PRESENTATION OF A CUP TO FUSELI.

Before the Academy closed, in 1807, a little matter occurred quite characteristic of the English students. Two or three of the body who wished to ingratiate themselves with the Keeper, Fuseli, proposed to present him with a vase. A subscription was opened, and a committee, without either plan or principle, formed itself, of which Wilkie and Haydon were members. They were perfectly ignorant of such matters, and after a good deal of discussion a plan was laid before the students. It was received with shouts of laughter and derision! After a good deal of altogethery speaking and discussion, and when everything was going against the proposition, Haydon made a telling speech, enlarging greatly upon the estimable qualities of Keeper Fuseli; and finally proposing that the self-elected committee should be dissolved and another formed. This was seconded by Wilkie, and carried unanimously. Haydon, Wilkie, and Denman, (a pupil of Flaxman,) hired a room at the Garrick's Head, opposite Covent Garden Theatre, for their future meetings. Wilkie was voted to the chair; a Scotchman, a friend of his, was made secretary; and Haydon treasurer. They raised fifty guineas, at 10s. 6d. each; and Haydon, remembering that Coutts' were Fuseli's bankers, called, and asked Sir Edward Antrobus, if he would allow the money to be paid in on account of the committee, explaining the object they had in view. Sir Edward drily replied: "Why, sir, we don't usually open an account with so small a sum !" "Small!" thought Haydon, "why there's no end to it!" However, he promised to take care of the money, and did so. Wilkie, Flaxman, and Haydon, were now deputed to arrange with a silversmith, and Rundell and Bridge agreed to execute a vase for fifty guineas, which should be worthy of Fuseli's acceptance.

The Committee was composed of a great many students, who, while regulating the business, had many pleasant meetings, so that they hoped it would not be a rapid performance on the part of Rundell and Bridge. Wilkie, at that time, was a capital fellow he had a little kit, on which he played Scotch airs with a gusto that a Scotchman only is capable of.

They got so fond of these committee-meetings, that Fuseli

grew fidgetty, and at last roared out: "Be Gode ye are like de Spaniards; all ceremony and noting done!" Haydon reported that the Keeper was getting sore, and so they agreed to settle at the next committee-meeting what the inscription should be. Among the students was a Scotch ornamental painter, called Callender, very like Wilkie in face and figure. Who he was nobody knew, but being an Edinburgh manwhere they never snuff candles at a meeting without addressing the chair, and appointing a sub-committee to take the propriety of the act into consideration-he was thoroughly versed in all the duties of chairman, deputy, secretary, and vice. The students swore that he was Wilkie's brother-he was so like him.

They soon settled the inscription; the vase was sent home, and the day approached upon which it was to be presented. Wilkie, however, was obliged to go to Scotland, and Haydon was chosen to present the gift in his place.
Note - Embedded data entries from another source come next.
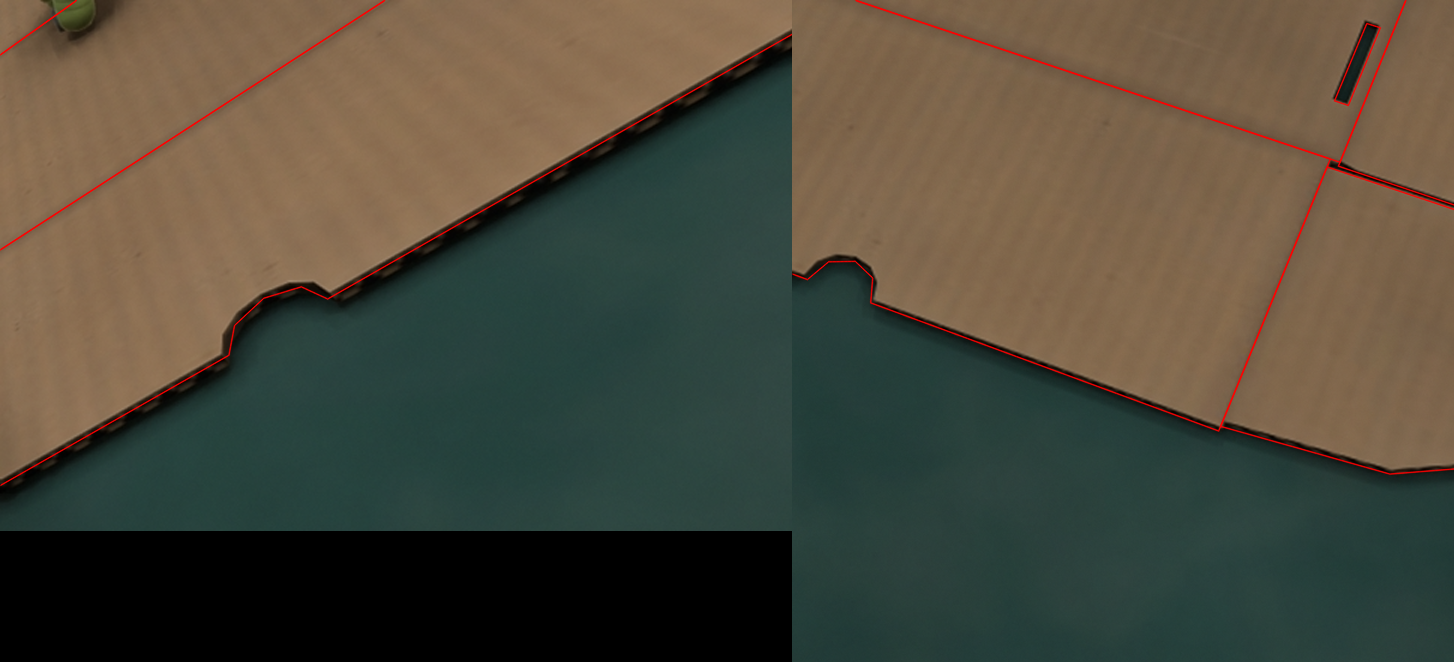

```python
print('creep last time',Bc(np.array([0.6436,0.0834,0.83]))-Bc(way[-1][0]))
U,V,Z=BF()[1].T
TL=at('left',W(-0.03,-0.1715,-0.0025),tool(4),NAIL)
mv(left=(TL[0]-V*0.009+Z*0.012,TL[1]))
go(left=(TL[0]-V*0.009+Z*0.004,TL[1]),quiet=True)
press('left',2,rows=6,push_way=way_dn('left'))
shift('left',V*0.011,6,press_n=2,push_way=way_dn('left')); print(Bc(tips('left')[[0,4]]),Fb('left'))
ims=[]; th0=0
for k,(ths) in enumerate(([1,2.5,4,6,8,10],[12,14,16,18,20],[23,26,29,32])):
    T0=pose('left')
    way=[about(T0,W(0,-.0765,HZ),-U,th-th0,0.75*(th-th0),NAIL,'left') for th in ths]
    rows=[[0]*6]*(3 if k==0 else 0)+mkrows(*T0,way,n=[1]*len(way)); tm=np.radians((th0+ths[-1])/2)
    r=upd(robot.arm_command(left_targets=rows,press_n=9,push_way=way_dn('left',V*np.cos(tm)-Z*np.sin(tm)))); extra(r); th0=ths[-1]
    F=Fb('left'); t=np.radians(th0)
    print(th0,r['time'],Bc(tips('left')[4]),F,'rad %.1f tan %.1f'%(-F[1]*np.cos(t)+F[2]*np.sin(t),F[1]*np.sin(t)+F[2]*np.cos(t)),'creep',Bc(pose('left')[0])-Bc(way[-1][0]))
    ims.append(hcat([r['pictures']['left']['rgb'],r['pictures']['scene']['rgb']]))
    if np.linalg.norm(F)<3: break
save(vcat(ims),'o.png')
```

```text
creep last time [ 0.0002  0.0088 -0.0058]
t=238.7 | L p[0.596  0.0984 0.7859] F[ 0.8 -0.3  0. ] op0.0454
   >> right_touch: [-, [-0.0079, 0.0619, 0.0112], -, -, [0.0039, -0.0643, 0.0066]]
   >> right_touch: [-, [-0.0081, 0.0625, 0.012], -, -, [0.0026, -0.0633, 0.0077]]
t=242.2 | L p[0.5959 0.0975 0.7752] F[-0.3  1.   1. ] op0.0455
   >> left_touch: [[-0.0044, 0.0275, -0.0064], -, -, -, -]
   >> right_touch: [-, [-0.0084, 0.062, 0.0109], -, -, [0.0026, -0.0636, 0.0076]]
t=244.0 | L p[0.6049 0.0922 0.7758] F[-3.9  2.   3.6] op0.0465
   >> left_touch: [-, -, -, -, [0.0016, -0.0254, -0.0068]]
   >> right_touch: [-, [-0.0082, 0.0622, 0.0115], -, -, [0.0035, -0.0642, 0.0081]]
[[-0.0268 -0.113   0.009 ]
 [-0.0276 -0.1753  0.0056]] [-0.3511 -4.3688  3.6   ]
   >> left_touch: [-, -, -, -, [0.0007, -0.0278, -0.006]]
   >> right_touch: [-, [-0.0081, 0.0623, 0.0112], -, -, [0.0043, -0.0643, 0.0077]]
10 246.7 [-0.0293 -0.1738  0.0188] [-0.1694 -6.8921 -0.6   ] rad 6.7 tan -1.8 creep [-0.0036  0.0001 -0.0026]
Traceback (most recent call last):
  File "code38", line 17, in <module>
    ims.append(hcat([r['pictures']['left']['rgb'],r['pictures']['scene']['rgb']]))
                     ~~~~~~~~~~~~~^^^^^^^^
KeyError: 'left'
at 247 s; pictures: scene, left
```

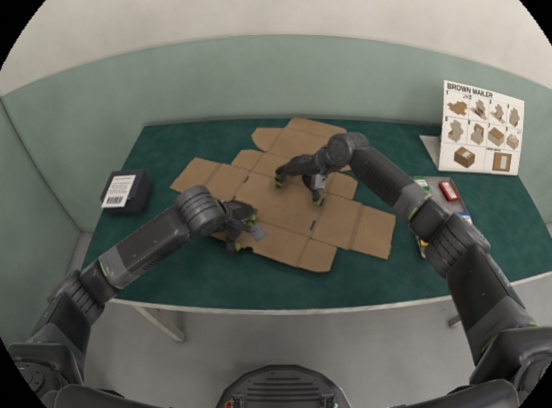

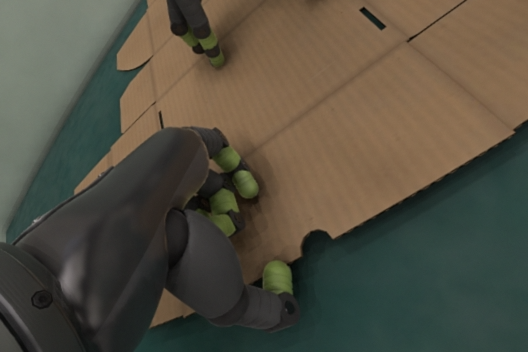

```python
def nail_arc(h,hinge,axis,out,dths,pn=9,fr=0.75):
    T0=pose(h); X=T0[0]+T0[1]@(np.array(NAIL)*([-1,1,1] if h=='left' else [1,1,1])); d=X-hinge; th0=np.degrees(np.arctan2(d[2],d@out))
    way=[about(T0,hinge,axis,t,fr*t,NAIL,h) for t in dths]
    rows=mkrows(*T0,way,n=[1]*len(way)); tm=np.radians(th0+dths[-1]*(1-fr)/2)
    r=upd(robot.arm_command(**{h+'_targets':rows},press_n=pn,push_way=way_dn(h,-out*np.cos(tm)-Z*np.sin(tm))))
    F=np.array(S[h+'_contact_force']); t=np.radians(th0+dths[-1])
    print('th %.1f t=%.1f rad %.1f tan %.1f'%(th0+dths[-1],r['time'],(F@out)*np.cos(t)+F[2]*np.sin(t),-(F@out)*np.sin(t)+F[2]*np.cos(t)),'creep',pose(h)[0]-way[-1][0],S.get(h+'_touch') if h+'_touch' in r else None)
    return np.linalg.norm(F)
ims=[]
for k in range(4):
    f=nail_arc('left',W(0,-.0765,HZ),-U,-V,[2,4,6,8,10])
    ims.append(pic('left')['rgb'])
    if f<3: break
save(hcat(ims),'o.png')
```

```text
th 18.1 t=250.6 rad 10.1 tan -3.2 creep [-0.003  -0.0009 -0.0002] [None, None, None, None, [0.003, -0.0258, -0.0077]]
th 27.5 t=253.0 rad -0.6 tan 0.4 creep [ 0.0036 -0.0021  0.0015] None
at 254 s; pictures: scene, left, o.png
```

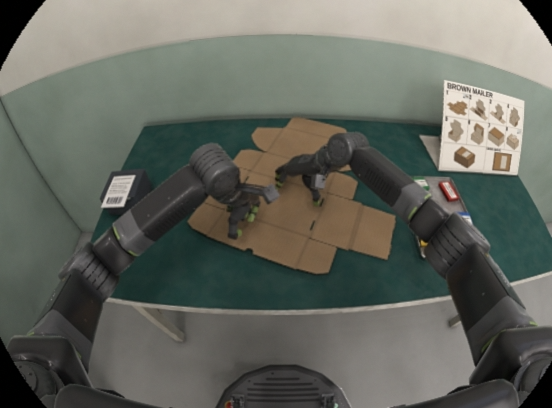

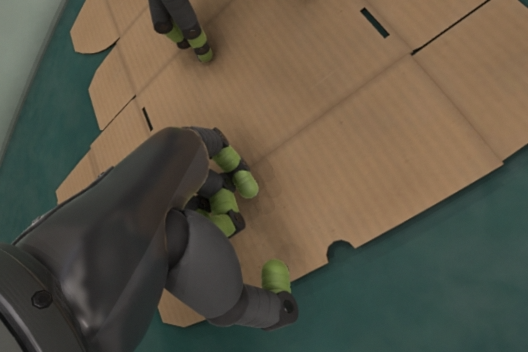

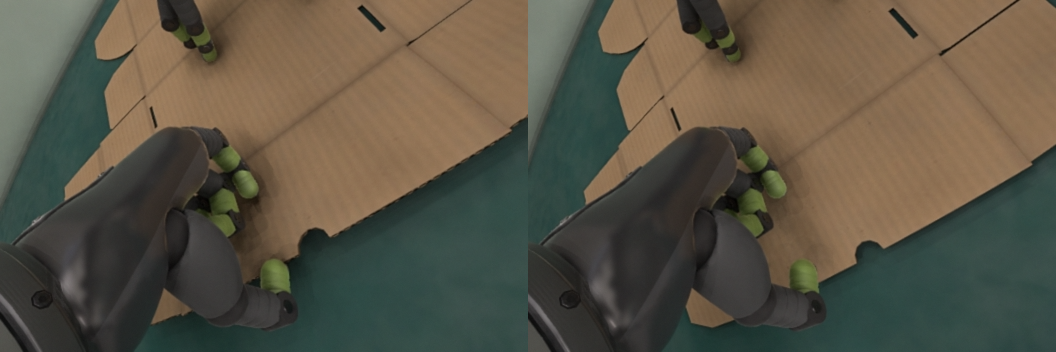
The day came: the night before, Haydon rehearsed to himself the speech-action and expression. He imagined he was in Fuseli's presence; he took up a Latin dictionary for the cup, and concluded his speech exactly as he placed the supposed cup upon the table before Fuseli. Haydon's account of his rehearsing the speech before a broken looking-glass-for the effect-is a characteristic instance of his complacency and conceit.

The committee met in Fuseli's middle chamber, and then repaired to his gallery, with Haydon at their head. Fuseli came out, bowed, and looked agitated. The vase was on the table in front: Haydon advanced to the table, and said: "Mr. Fuseli-sir," in such a tremendously loud and decided tone that they all started, but he quickly modulated his voice, and as he concluded, placed the vase before the Keeper. Fuseli made a very neat reply, and Flaxman a long speech, which bored everybody. They then all retired to a cold collation, drank Fuseli's health with three times three, and separated; the committee privately inquiring of each other whether all the business was concluded, or rather, if no possible affair could be invented for another committee-supper. Flaxman said, as they came down to lunch, "The students hit upon the right man in young Haydon," and afterwards complimented him on his able speech. "Really," says Haydon, "I have often thought that this little affair, of which I was the head and front, first sowed the seeds of enmity against me in the minds of many of the Academicians."

Hoppner was in a fury, and on the first opportunity, gave Wilkie a tremendous rowing, called the students a set of impudent puppies, and declared that had he been in the Council, he would have turned them all into the streets! While they were discussing the thing in its early stages, the Council used to listen at the door, and say, "Now they are talking about it; shall we do anything?" Northcote was on the Council, and told this to Haydon.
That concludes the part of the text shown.